Wells Fargo examines electronic cigarette market leaders.
In the electronic cigarette segment, Reynolds American Inc. (RAI) quickly hit the No. 1 dollar share position in the c-store channel, with Lorillard falling to the No. 2 position, followed by Logic and Altria (MO), Wells Fargo Securities LLC reported, citing Nielsen data for the period ended Sept. 27, 2014. Electronic cigarette c-store dollar sales few +14%, following five periods of declines, driven by 44% unit growth, which was partially offset by a -21% net pricing decline.
“Though pricing remains negative for the tenth consecutive period, we believe that is at least partially due to difficulty in capturing/measuring the different SKUs given the rapidly evolving vapor category and proliferation of vapors/tanks/mods (VTM) and e-cig/VTM refills, which tend to have a lower retail price/refill.
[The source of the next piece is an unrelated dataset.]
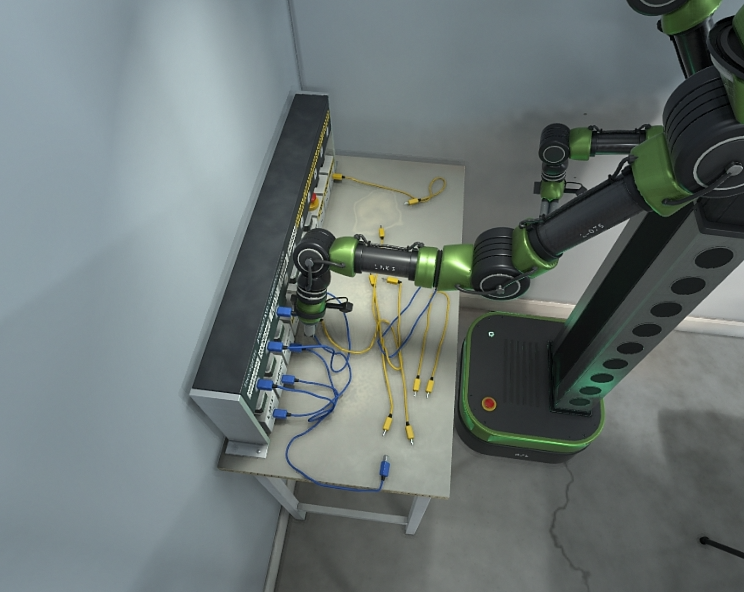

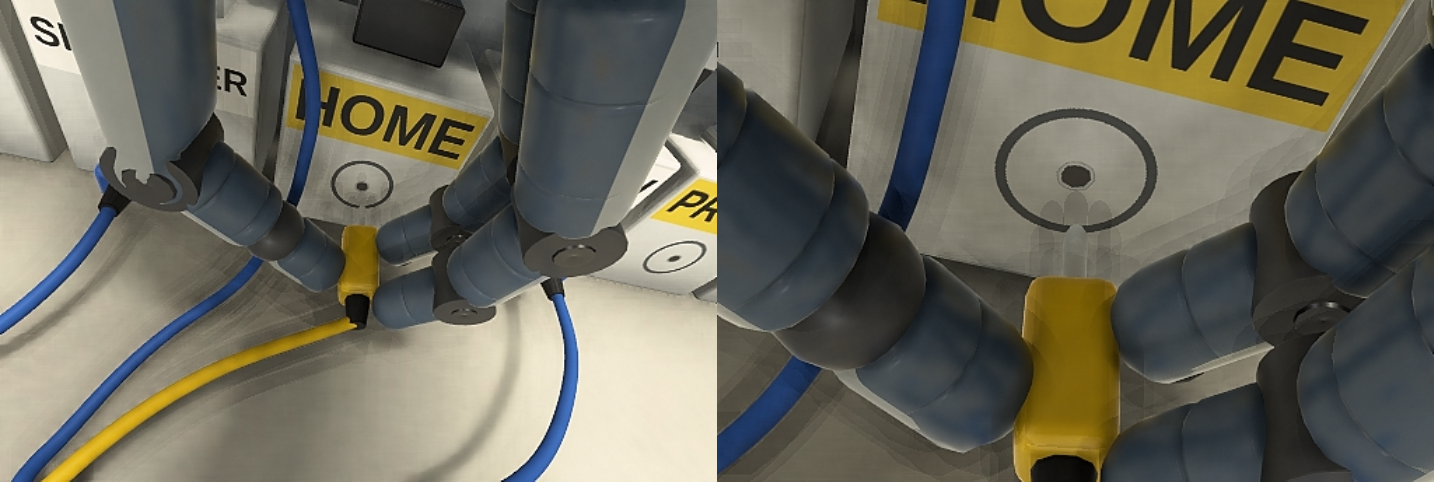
As we expected, category dollar sales have re-accelerated, driven by RAI’s and MO’s national rollouts and we believe the trial and awareness generated by Vuse and MarkTen should help elevate the entire vapor category and drive incremental trial,” noted Bonnie Herzog, managing director, beverage, tobacco and convenience research for Wells Fargo.
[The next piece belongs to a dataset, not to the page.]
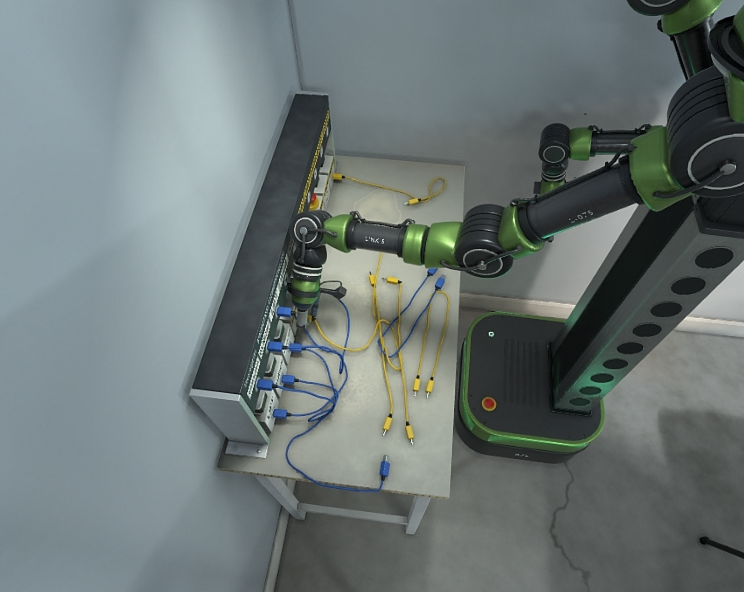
“We were impressed and somewhat surprised that RAI took the No. 1 dollar share spot in the c-store channel with 28.8% share (though Vuse’s avg. eq. price was 22% below category average, due to heavy couponing, which likely explains the fast growth). We are somewhat skeptical of RAI’s No. 1 unit share given Vuse is in 35K outlets compared to more than 100K for blu. Blu slipped to No. 2 in dollar share with 25.4% share while Logic was No. 3 with 19.3% and MO lost share for the third consecutive period to 10.1%,” Herzog noted.
RAI is also No. 1 in terms of unit share with 36.7%, followed by Logic (18.7%), Lorillard (16.8%) and MO (10.1%). Lorillard continues to lead the take-home channel with 40.2% dollar share. Other leading firms in XAOC were Mistic (20% share) and NJOY (6.5% share), Herzog pointed out.